Great-West to distribute its new indexed VA to RIAs on the RetireOne platform

RIAs hate annuities--unless they can exchange a client's existing contract for something cheaper and more suitable. Great-West sees opportunity there.

Great-West Financial will distribute its new fee-based index-linked variable annuity, Capital Choice, to registered investment advisors (RIAs) through RetireOne, the independent platform that offers fee-based insurance solutions to RIAs, the two firms announced this week.

“RIAs will now have access to a category of principal protection instruments that haven’t traditionally been available to them,” said RetireOne CEO David Stone, in a release. Founded in 2011, Aria Retirement Solutions’ RetireOne said it has serves over 900 advisors and has nearly $1 billion in retirement savings and income investments under administration.

“ILVAs” and related products–as a group they have no official name–offer performance that’s linked to an index, as do fixed indexed annuities (FIAs). But they characteristically offer investors much higher performance caps than FIAs. In return, investors accept the possibility of market loss (which FIAs guarantee against.)

AXA introduced the product class in 2014 and MetLife, Allianz Life, CUNA Mutual and Great-West followed. Sales grew slowly–people weren’t sure what to make of them–but the category is now a $9 billion to $10 billion business, and one of the brightest sources of sales in an otherwise slow annuity market.

The products are insurance-based versions of structured notes. Some of the them put a floor under client losses, saying that the client can lose no more than 5% or 10% over a given term. Other products, referred to as buffer products, protect contract owners from the first 10% or 20% of losses, but the client absorbs all net loss beyond that point. Some offer a return-of-premium death benefit. As a rule, they don’t offer lifetime income riders.

Great-West Capital Choice

This product is a single-premium indexed variable annuity with a one-year point-to-point crediting method and exposure to four different equity indices: S&P 500, Russell 2000, NASDAQ-100 and MSCI-EAFE. The protection strategy costs 0.4% per year.
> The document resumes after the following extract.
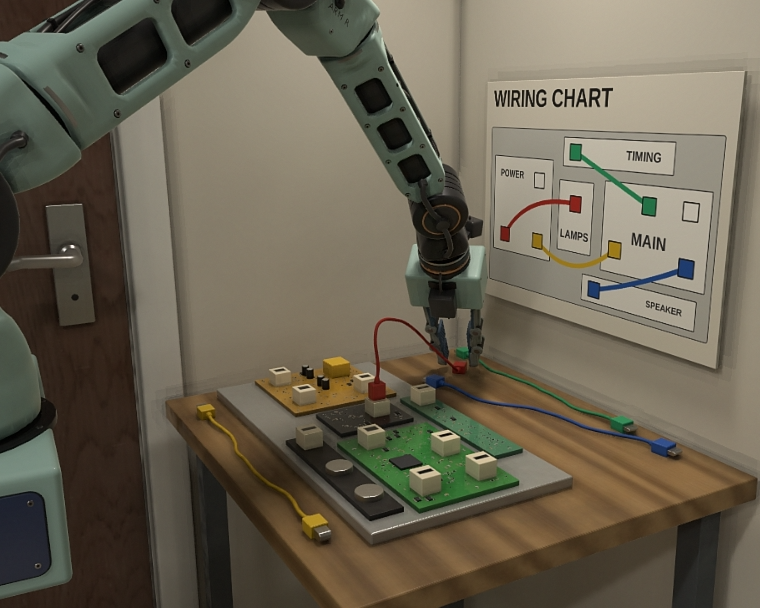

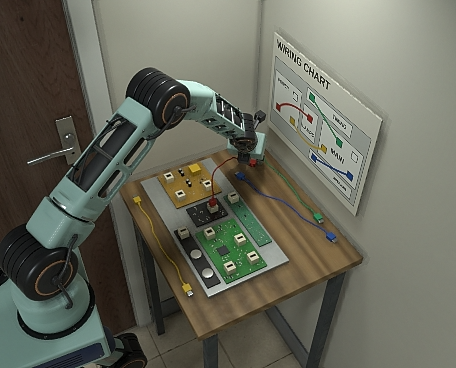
“We’ve taken the best elements of the three or four competing products and said, ‘Here’s what we think has resonated with advisors and clients,’” said Lance Carlson, national sales director for individual annuities at Great-West. “We put it all together and now have a product with three or four distinct characteristics that we think will make it sellable.

“For instance, there are other products that charge no explicit fee for the benefit. We charge 40 basis points for the fee-based version, and 120 basis points for the commission-based version. Because of the fee we have a larger risk budget, which means we be more competitive in the cap rate environment. We say, ‘This is what you’ll get and this is what it will cost you.”
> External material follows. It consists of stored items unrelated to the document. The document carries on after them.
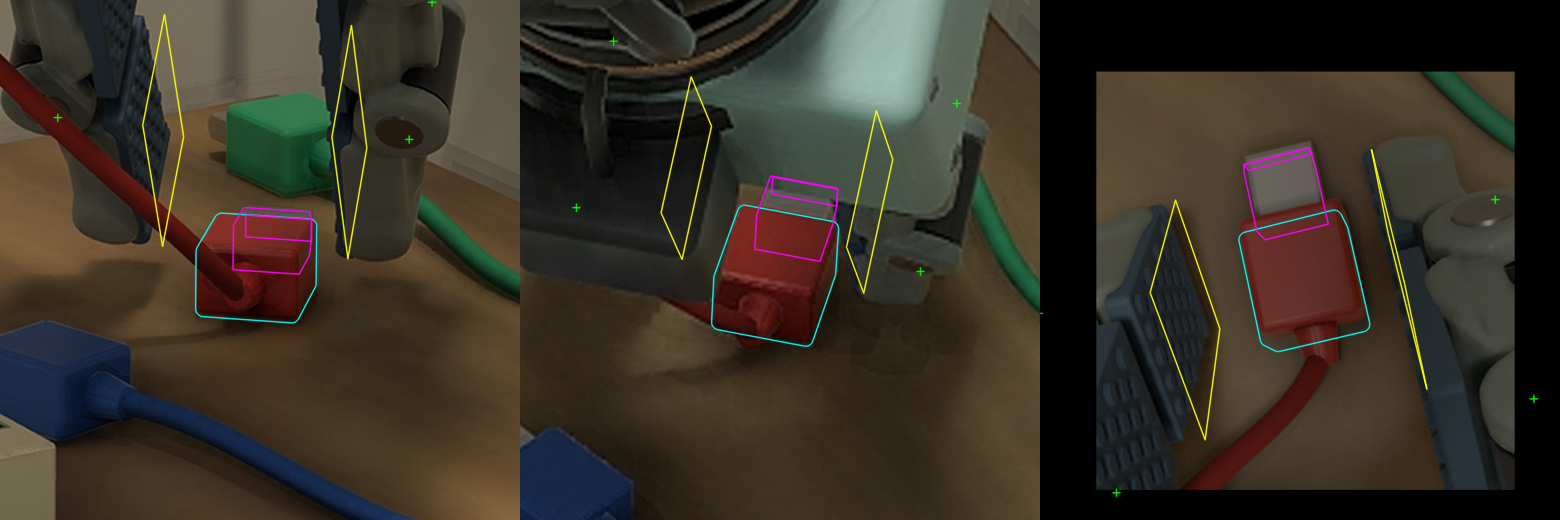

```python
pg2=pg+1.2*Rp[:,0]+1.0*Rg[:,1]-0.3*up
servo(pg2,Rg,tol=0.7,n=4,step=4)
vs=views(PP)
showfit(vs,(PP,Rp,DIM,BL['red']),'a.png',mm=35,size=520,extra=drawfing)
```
As noted above, Capital Choice has both floors and buffers. A client can choose a floor of zero (comparable to a fixed indexed annuity), -2.5%, -5%, -7.5% or -10%. This means the client absorbs any losses up to those percentages but nothing worse. Alternately, a client can choose a 10% downside buffer. If the S&P500 goes down 9%, the client loses nothing for the year. If the index drops 17%, the client loses 7% of his investment.
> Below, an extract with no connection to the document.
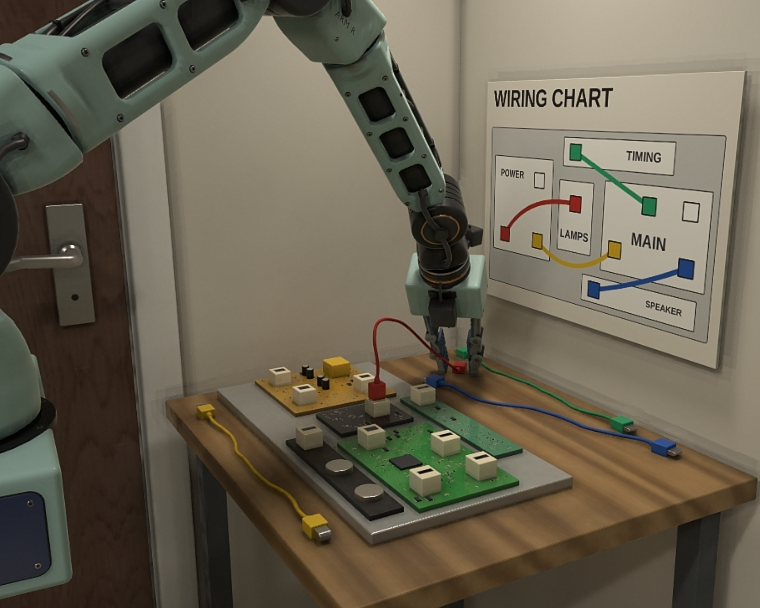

“We have both a buffer and a floor, and the floor has a lot of intermediate levels,” Carlson told RIJ. “When we were talking to home offices, they said they wanted a minus-five percent floor option. The broker-dealers told us that if they wanted to a minus-five floor, they had to combine a zero floor with a minus-10 percent floor.

“Let’s say the cap rate for a zero-loss floor is 3.85%, while the cap rate for minus-10% floor is 8%. So, on average, they can get an effective cap of about 6%. Our cap for the minus-five floor version is 7.15%. Our return of premium death benefit is also part of the chassis, and we’re writing it up to age 90. So if you’re 82 and you have money to pass on, and you can’t qualify for life insurance, this product can protect that money and give you a chance for growth.

“Also, there are a lot of financial advisors with a huge legacy book of VAs whose owners bought them for income but don’t need the income. Instead of paying 3.5% or 4% fees for that product, they can exchange it for our product, which costs only 0.4% in the fee-based version. That will be a differentiator for us.”

For Great-West’s Carlson, the Capital Choice product is part of a long-term strategy to expand that company’s individual product offerings in the broker-dealer channel and in the US generally. “Most of our $3 billion in profits comes from Canada or the UK. Only 10% of our profits are currently in the US,” said Carlson, who came to Great-West from a similar third-party distribution job at MetLife.

“We have not been in the retirement space for individuals, except through our relationships with Schwab and TD Ameritrade. It was a nice little business, but we did not have a big broker-dealer distribution. That’s what we have been building over the last two years.

“Instead of 10 broker-dealer relationships we now have 100. We now have 28 wholesalers focused on third party distribution, but to be a top five player we’ll need 60 or 70. A couple years ago, we did zero third-party variable annuity distribution; this year we’ll do a billion through Schwab and TD Ameritrade. We’d like to get $4 or $5 billion in annuity sales.”